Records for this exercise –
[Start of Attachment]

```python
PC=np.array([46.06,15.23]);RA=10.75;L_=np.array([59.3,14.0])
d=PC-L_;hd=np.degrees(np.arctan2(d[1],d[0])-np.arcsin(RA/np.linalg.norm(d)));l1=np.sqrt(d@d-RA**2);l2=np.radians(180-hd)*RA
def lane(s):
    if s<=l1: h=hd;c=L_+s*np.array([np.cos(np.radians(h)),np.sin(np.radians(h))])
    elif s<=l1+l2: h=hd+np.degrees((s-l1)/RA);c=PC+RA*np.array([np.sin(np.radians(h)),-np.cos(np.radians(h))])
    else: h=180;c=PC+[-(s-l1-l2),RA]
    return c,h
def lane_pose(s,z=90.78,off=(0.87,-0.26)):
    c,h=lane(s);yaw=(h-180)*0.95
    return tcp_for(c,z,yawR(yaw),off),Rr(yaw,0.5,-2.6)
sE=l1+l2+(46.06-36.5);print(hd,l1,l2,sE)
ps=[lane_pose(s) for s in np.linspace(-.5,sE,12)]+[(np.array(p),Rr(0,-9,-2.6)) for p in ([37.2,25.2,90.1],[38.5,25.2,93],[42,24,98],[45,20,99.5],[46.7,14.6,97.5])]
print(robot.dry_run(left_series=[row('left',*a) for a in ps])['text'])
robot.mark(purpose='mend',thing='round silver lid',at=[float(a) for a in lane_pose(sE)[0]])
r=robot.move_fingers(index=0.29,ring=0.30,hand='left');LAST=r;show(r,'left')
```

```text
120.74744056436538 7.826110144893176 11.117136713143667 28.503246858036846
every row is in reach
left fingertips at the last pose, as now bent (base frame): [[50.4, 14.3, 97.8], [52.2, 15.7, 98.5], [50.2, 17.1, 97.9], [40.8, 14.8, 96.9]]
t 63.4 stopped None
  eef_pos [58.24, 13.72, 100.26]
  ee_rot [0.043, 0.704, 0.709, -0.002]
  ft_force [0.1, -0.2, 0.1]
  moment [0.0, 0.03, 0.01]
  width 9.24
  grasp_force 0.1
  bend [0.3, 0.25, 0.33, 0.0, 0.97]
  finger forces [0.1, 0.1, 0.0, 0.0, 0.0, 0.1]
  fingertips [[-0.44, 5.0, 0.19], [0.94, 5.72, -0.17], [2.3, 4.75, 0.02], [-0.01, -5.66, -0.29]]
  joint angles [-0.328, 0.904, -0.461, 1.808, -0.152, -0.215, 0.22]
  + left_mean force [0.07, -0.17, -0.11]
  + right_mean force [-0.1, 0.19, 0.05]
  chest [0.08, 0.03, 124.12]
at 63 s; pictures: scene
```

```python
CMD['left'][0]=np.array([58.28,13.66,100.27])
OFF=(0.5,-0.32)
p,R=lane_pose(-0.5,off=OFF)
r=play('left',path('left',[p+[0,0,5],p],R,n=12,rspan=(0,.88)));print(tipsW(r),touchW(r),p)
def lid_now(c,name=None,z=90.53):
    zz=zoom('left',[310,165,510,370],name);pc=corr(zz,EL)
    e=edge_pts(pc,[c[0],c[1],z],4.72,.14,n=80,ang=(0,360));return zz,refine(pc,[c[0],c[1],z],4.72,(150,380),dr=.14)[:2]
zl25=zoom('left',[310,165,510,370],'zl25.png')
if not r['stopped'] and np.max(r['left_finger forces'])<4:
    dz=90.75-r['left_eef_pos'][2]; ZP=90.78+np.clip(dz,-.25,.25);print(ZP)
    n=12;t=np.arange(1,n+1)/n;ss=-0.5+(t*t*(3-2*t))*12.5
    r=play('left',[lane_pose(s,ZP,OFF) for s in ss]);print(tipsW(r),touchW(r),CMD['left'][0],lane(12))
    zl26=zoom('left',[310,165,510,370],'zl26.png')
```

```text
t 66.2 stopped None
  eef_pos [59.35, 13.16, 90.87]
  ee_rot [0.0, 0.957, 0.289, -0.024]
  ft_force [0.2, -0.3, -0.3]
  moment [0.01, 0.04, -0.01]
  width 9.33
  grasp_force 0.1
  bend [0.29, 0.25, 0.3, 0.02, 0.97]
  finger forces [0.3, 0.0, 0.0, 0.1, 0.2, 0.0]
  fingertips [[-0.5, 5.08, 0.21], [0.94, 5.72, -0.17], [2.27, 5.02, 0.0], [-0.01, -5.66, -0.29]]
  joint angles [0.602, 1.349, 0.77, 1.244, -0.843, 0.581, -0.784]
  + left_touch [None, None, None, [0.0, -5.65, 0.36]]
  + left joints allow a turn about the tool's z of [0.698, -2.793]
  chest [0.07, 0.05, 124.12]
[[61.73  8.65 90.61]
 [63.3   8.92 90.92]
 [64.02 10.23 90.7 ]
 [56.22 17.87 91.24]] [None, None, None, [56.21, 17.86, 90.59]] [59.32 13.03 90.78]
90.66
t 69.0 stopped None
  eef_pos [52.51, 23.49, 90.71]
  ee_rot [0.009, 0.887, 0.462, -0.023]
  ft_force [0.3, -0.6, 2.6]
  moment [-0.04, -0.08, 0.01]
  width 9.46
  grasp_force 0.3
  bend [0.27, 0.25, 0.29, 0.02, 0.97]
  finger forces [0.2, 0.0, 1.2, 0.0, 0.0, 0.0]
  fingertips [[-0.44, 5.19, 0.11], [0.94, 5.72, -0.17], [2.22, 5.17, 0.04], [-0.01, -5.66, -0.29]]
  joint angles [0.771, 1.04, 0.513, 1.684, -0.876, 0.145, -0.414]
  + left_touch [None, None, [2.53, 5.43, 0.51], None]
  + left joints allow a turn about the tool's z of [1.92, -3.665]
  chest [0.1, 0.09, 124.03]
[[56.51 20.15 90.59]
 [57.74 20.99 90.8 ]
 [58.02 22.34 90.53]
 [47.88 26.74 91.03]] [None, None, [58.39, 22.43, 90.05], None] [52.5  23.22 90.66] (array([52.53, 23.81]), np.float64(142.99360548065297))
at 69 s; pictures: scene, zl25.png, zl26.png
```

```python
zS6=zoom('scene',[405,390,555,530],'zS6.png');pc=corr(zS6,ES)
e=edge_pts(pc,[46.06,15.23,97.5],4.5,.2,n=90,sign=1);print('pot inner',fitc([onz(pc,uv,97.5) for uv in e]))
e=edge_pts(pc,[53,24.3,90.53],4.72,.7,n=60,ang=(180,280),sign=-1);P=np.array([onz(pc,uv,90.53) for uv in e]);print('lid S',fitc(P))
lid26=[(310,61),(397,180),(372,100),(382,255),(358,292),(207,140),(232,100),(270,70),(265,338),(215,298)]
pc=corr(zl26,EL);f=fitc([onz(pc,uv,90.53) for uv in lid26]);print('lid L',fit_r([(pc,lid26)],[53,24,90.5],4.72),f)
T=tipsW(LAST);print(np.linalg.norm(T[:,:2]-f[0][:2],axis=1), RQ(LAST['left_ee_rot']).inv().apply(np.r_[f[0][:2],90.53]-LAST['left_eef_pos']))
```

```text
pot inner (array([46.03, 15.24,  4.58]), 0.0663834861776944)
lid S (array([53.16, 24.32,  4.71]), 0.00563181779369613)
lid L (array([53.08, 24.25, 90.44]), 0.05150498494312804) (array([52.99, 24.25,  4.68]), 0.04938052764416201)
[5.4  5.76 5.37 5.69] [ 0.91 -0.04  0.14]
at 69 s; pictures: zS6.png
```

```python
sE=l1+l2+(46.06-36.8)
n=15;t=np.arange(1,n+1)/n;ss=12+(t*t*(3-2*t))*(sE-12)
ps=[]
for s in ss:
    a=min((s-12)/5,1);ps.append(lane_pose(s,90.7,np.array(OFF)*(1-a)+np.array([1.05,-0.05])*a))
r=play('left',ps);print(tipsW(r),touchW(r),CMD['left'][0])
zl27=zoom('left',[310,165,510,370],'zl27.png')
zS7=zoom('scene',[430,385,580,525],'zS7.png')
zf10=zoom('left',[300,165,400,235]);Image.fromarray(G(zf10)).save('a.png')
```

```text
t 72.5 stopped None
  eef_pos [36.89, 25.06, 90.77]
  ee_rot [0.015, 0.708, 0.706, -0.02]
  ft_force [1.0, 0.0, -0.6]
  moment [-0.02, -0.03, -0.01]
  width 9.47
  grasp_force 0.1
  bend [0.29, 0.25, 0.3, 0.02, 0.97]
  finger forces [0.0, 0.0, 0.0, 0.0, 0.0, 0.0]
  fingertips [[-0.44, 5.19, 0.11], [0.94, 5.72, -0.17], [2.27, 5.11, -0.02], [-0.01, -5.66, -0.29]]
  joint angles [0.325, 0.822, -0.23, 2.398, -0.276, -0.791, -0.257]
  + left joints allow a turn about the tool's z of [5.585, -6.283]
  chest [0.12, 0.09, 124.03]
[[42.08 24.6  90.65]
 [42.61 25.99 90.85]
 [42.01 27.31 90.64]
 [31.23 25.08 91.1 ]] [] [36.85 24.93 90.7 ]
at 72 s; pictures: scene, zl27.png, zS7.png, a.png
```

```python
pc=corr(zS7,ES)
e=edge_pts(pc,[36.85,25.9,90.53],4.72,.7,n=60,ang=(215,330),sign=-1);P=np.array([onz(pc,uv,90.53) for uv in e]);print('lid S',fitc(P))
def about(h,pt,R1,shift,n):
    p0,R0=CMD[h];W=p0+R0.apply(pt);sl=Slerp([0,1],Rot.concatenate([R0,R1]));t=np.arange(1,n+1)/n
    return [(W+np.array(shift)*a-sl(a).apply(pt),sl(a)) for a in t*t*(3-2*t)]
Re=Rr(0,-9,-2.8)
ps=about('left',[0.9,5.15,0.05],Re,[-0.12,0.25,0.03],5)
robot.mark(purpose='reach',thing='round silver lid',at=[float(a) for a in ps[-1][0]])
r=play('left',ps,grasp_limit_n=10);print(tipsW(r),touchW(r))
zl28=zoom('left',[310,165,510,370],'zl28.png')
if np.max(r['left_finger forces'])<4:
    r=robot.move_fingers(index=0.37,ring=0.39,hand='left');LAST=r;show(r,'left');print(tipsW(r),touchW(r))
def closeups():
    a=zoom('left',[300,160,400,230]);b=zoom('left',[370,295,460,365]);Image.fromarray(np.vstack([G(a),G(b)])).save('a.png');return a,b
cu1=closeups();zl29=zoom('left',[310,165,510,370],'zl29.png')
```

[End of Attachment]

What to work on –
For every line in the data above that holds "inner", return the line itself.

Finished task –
e=edge_pts(pc,[46.06,15.23,97.5],4.5,.2,n=90,sign=1);print('pot inner',fitc([onz(pc,uv,97.5) for uv in e]))
pot inner (array([46.03, 15.24,  4.58]), 0.0663834861776944)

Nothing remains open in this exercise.